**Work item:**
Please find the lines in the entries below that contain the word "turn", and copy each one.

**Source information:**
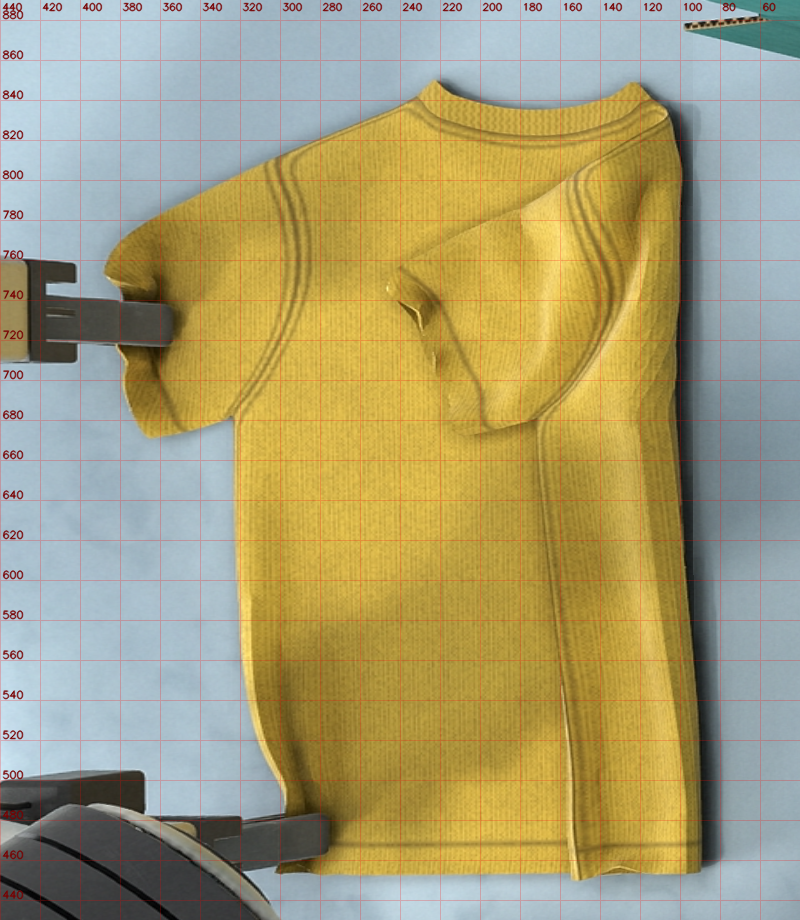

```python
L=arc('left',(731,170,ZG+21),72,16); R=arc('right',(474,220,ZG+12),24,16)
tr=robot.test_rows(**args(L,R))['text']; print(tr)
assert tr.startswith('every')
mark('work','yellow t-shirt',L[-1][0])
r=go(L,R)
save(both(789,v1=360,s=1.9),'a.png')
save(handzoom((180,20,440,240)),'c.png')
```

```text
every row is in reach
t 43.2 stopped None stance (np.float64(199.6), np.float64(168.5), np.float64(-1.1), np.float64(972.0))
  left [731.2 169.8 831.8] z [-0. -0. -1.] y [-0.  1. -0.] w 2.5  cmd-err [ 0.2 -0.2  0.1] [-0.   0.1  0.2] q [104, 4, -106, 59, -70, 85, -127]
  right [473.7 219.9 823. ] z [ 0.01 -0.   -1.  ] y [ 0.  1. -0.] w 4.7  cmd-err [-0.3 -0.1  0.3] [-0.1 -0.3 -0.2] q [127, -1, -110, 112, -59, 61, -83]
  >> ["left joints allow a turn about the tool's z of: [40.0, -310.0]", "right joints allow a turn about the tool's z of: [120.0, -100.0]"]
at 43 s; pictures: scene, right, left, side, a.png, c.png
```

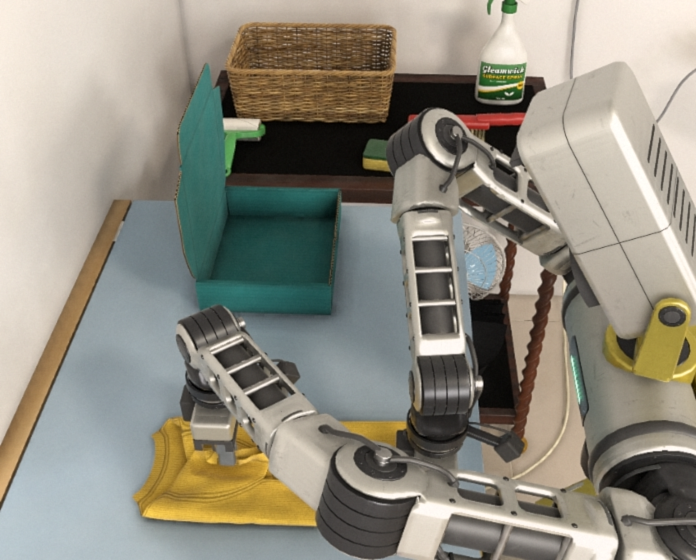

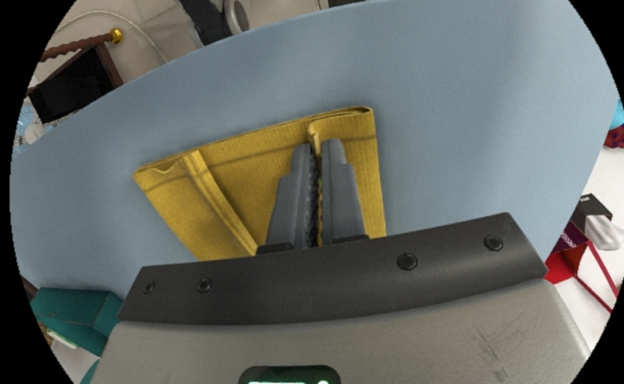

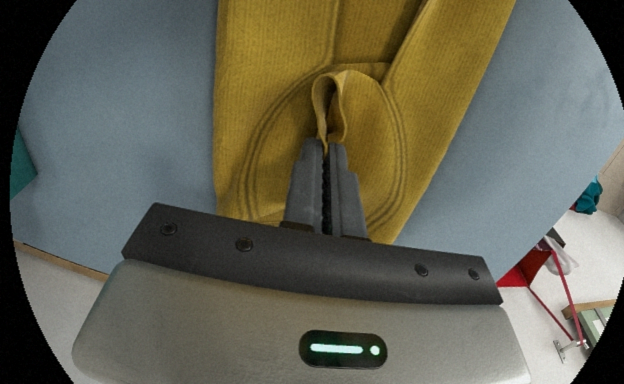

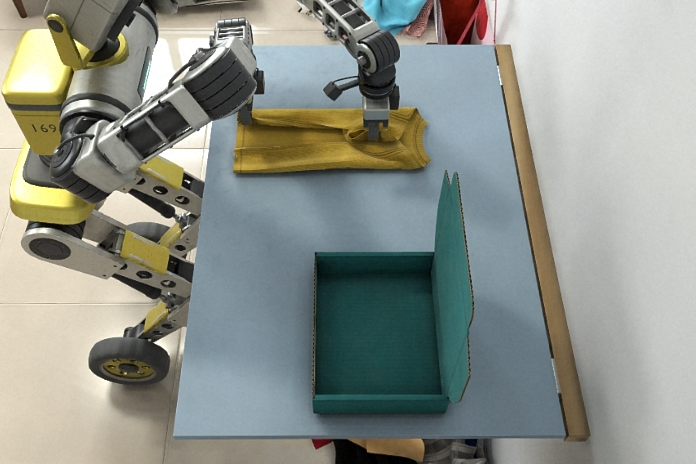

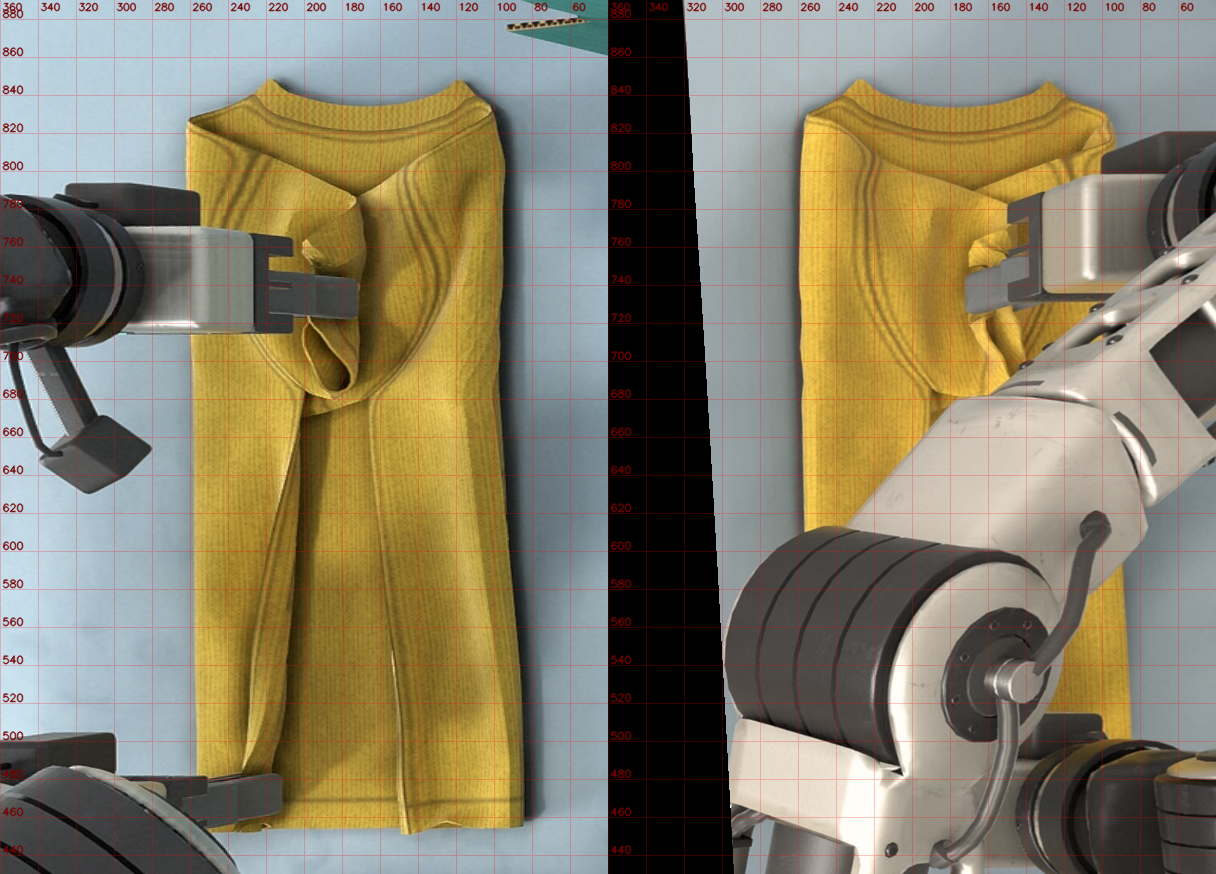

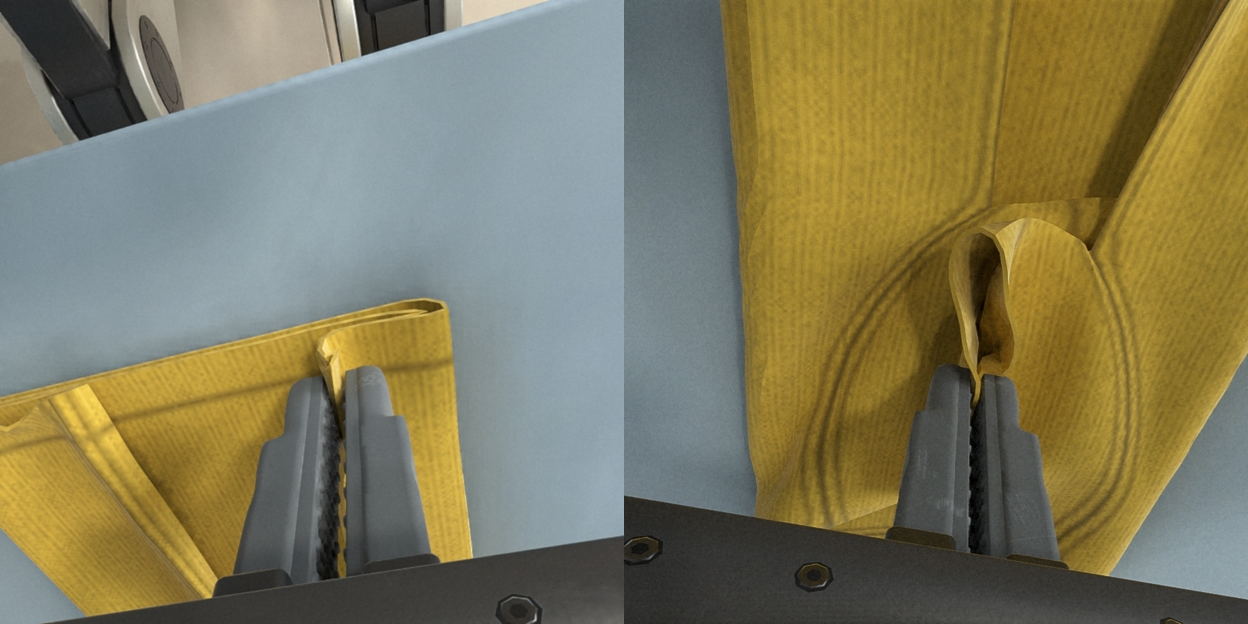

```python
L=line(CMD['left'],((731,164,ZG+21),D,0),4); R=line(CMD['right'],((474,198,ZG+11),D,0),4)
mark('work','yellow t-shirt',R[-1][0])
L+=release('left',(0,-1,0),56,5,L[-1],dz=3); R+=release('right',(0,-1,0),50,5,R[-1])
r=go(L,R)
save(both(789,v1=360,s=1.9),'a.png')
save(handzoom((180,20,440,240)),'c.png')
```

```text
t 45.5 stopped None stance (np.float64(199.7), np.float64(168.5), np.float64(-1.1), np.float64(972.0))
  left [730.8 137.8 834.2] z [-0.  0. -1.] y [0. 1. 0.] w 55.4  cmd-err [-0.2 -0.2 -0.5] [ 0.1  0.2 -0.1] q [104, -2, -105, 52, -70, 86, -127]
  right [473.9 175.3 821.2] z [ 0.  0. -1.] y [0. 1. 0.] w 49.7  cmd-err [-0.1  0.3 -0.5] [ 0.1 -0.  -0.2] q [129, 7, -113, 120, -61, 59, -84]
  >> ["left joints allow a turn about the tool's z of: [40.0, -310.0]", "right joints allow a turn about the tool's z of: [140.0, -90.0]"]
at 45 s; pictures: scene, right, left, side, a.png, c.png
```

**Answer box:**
  >> ["left joints allow a turn about the tool's z of: [40.0, -310.0]", "right joints allow a turn about the tool's z of: [120.0, -100.0]"]
  >> ["left joints allow a turn about the tool's z of: [40.0, -310.0]", "right joints allow a turn about the tool's z of: [140.0, -90.0]"]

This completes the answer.